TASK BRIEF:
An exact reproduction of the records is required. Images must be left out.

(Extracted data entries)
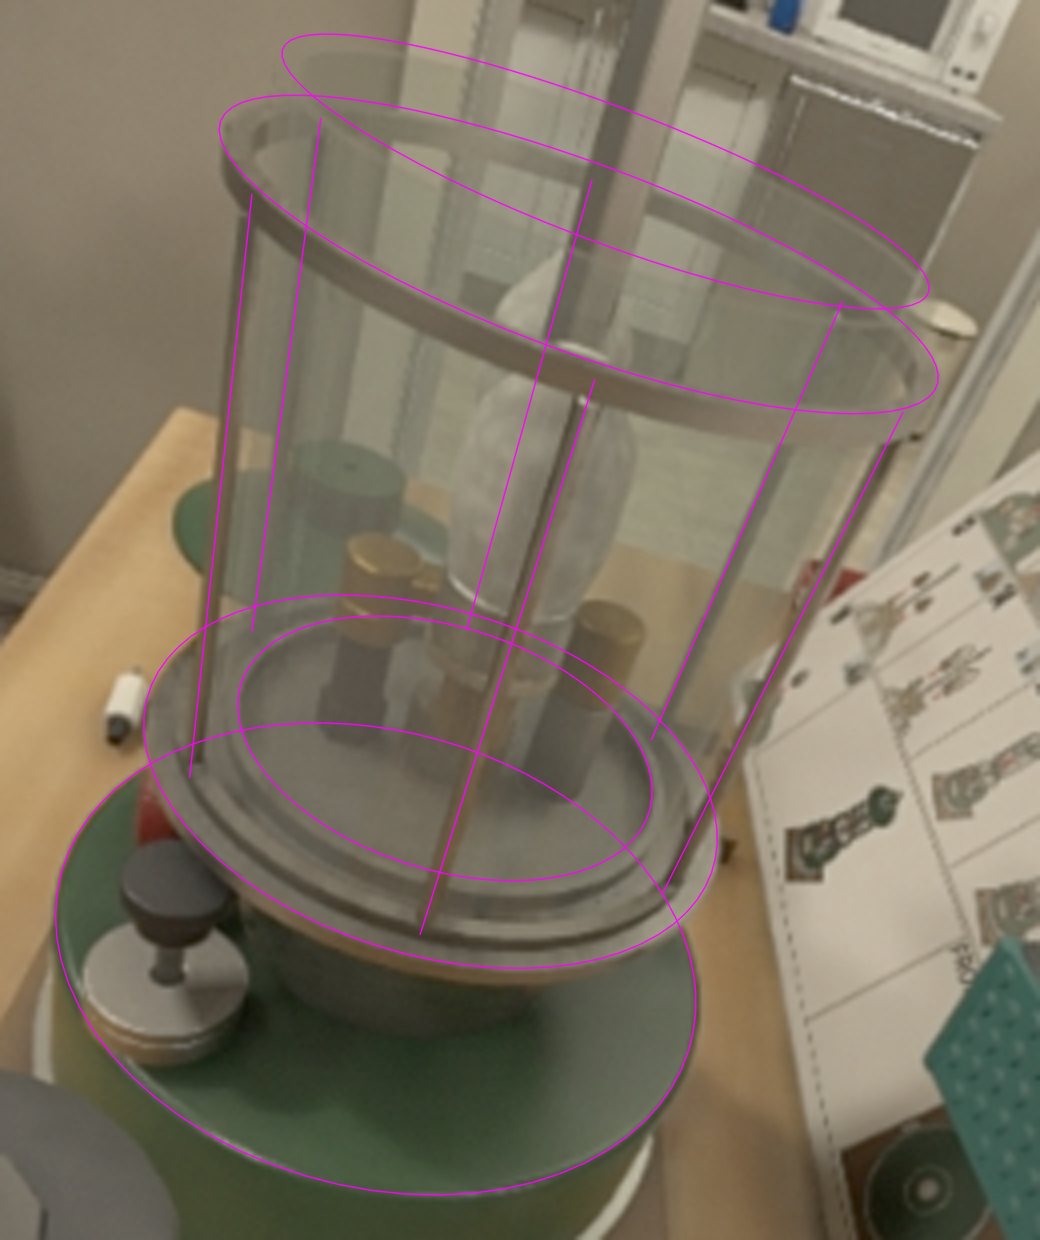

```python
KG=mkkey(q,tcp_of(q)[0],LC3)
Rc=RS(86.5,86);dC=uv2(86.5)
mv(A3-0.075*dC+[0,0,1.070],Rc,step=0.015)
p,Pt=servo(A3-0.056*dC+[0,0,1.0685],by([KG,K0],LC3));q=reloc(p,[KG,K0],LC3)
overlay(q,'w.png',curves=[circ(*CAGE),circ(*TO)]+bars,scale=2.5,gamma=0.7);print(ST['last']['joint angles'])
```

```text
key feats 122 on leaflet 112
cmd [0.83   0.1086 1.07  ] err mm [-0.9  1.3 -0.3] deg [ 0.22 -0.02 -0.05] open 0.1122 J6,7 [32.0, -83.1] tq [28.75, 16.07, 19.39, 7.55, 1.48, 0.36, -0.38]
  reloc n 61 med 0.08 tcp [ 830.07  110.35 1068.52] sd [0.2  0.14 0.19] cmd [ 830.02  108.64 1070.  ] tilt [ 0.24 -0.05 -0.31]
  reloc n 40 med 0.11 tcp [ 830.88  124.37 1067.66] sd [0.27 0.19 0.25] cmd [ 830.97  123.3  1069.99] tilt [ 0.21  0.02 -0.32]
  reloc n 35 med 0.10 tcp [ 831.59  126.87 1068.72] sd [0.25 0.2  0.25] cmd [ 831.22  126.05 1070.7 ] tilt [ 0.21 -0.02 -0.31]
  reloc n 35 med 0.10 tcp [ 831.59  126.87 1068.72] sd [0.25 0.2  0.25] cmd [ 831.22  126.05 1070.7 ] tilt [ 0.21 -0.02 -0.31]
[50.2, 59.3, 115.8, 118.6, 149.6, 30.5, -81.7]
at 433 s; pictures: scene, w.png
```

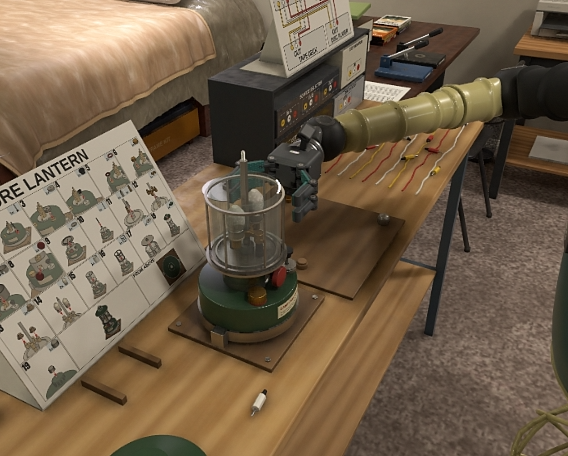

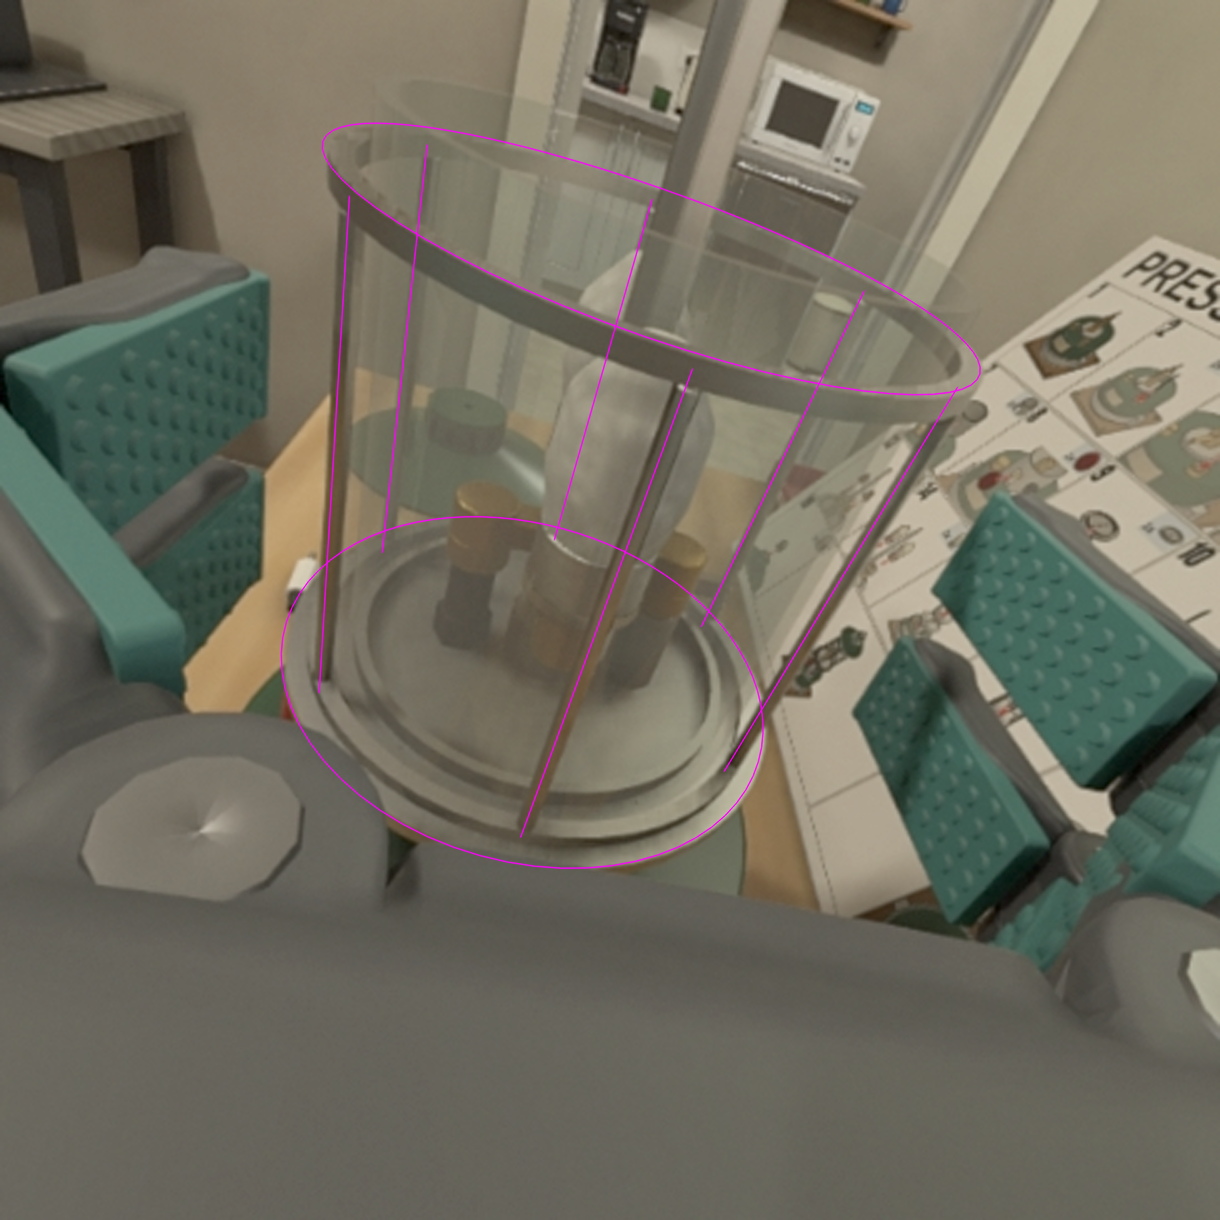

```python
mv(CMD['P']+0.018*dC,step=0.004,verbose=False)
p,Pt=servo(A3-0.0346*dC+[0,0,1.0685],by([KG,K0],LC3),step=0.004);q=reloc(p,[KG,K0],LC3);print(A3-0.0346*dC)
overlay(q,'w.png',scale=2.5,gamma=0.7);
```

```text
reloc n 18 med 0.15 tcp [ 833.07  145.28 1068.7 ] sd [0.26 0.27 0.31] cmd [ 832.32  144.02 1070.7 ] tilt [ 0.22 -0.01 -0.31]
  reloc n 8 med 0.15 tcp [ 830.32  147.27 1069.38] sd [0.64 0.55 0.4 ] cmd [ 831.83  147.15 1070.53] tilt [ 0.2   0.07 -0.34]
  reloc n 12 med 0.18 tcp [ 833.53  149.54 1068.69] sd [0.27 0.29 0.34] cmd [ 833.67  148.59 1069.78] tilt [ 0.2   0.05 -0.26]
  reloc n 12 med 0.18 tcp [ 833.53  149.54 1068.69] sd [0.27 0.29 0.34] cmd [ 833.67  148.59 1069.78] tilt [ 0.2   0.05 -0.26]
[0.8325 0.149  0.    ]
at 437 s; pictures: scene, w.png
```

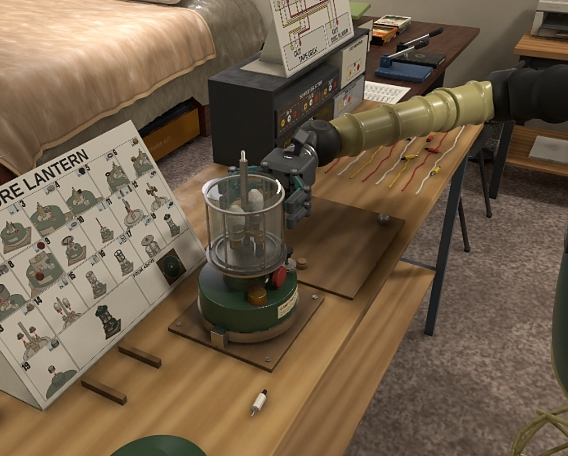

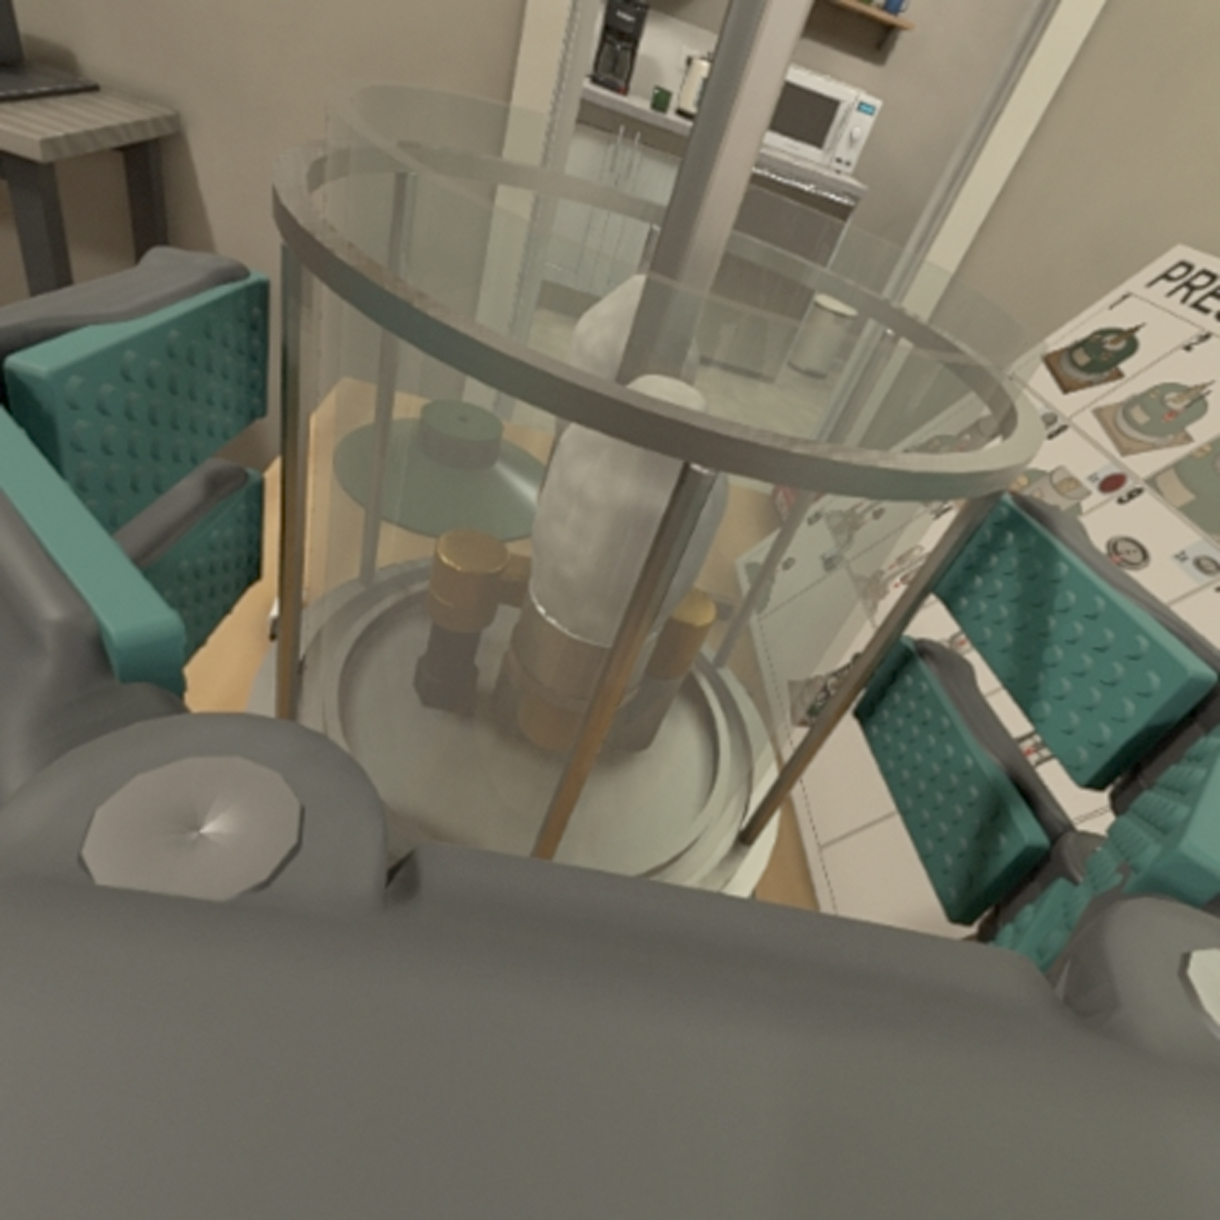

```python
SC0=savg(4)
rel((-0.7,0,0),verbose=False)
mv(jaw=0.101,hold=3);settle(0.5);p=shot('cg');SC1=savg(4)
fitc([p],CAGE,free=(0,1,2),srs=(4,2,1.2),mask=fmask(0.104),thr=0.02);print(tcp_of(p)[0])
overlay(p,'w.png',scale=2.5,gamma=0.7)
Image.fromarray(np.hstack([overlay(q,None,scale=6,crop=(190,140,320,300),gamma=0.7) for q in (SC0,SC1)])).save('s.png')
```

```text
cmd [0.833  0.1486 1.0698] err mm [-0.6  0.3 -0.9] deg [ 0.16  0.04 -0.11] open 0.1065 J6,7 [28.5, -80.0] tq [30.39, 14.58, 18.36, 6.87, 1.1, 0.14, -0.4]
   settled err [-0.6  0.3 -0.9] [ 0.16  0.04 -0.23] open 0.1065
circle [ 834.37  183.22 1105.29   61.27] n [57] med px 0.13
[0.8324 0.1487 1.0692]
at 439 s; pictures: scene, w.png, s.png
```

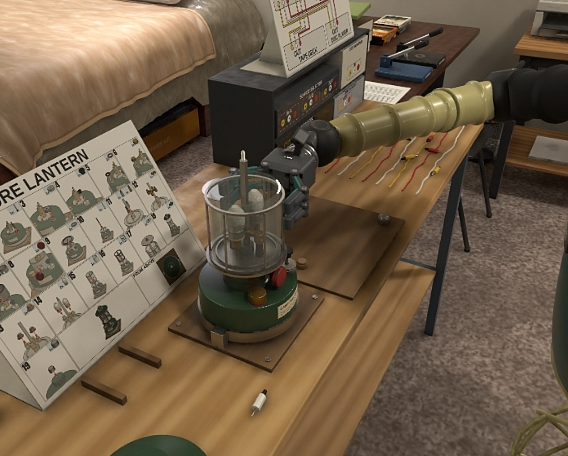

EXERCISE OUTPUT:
```python
KG=mkkey(q,tcp_of(q)[0],LC3)
Rc=RS(86.5,86);dC=uv2(86.5)
mv(A3-0.075*dC+[0,0,1.070],Rc,step=0.015)
p,Pt=servo(A3-0.056*dC+[0,0,1.0685],by([KG,K0],LC3));q=reloc(p,[KG,K0],LC3)
overlay(q,'w.png',curves=[circ(*CAGE),circ(*TO)]+bars,scale=2.5,gamma=0.7);print(ST['last']['joint angles'])
```

```text
key feats 122 on leaflet 112
cmd [0.83   0.1086 1.07  ] err mm [-0.9  1.3 -0.3] deg [ 0.22 -0.02 -0.05] open 0.1122 J6,7 [32.0, -83.1] tq [28.75, 16.07, 19.39, 7.55, 1.48, 0.36, -0.38]
  reloc n 61 med 0.08 tcp [ 830.07  110.35 1068.52] sd [0.2  0.14 0.19] cmd [ 830.02  108.64 1070.  ] tilt [ 0.24 -0.05 -0.31]
  reloc n 40 med 0.11 tcp [ 830.88  124.37 1067.66] sd [0.27 0.19 0.25] cmd [ 830.97  123.3  1069.99] tilt [ 0.21  0.02 -0.32]
  reloc n 35 med 0.10 tcp [ 831.59  126.87 1068.72] sd [0.25 0.2  0.25] cmd [ 831.22  126.05 1070.7 ] tilt [ 0.21 -0.02 -0.31]
  reloc n 35 med 0.10 tcp [ 831.59  126.87 1068.72] sd [0.25 0.2  0.25] cmd [ 831.22  126.05 1070.7 ] tilt [ 0.21 -0.02 -0.31]
[50.2, 59.3, 115.8, 118.6, 149.6, 30.5, -81.7]
at 433 s; pictures: scene, w.png
```



```python
mv(CMD['P']+0.018*dC,step=0.004,verbose=False)
p,Pt=servo(A3-0.0346*dC+[0,0,1.0685],by([KG,K0],LC3),step=0.004);q=reloc(p,[KG,K0],LC3);print(A3-0.0346*dC)
overlay(q,'w.png',scale=2.5,gamma=0.7);
```

```text
reloc n 18 med 0.15 tcp [ 833.07  145.28 1068.7 ] sd [0.26 0.27 0.31] cmd [ 832.32  144.02 1070.7 ] tilt [ 0.22 -0.01 -0.31]
  reloc n 8 med 0.15 tcp [ 830.32  147.27 1069.38] sd [0.64 0.55 0.4 ] cmd [ 831.83  147.15 1070.53] tilt [ 0.2   0.07 -0.34]
  reloc n 12 med 0.18 tcp [ 833.53  149.54 1068.69] sd [0.27 0.29 0.34] cmd [ 833.67  148.59 1069.78] tilt [ 0.2   0.05 -0.26]
  reloc n 12 med 0.18 tcp [ 833.53  149.54 1068.69] sd [0.27 0.29 0.34] cmd [ 833.67  148.59 1069.78] tilt [ 0.2   0.05 -0.26]
[0.8325 0.149  0.    ]
at 437 s; pictures: scene, w.png
```



```python
SC0=savg(4)
rel((-0.7,0,0),verbose=False)
mv(jaw=0.101,hold=3);settle(0.5);p=shot('cg');SC1=savg(4)
fitc([p],CAGE,free=(0,1,2),srs=(4,2,1.2),mask=fmask(0.104),thr=0.02);print(tcp_of(p)[0])
overlay(p,'w.png',scale=2.5,gamma=0.7)
Image.fromarray(np.hstack([overlay(q,None,scale=6,crop=(190,140,320,300),gamma=0.7) for q in (SC0,SC1)])).save('s.png')
```

```text
cmd [0.833  0.1486 1.0698] err mm [-0.6  0.3 -0.9] deg [ 0.16  0.04 -0.11] open 0.1065 J6,7 [28.5, -80.0] tq [30.39, 14.58, 18.36, 6.87, 1.1, 0.14, -0.4]
   settled err [-0.6  0.3 -0.9] [ 0.16  0.04 -0.23] open 0.1065
circle [ 834.37  183.22 1105.29   61.27] n [57] med px 0.13
[0.8324 0.1487 1.0692]
at 439 s; pictures: scene, w.png, s.png
```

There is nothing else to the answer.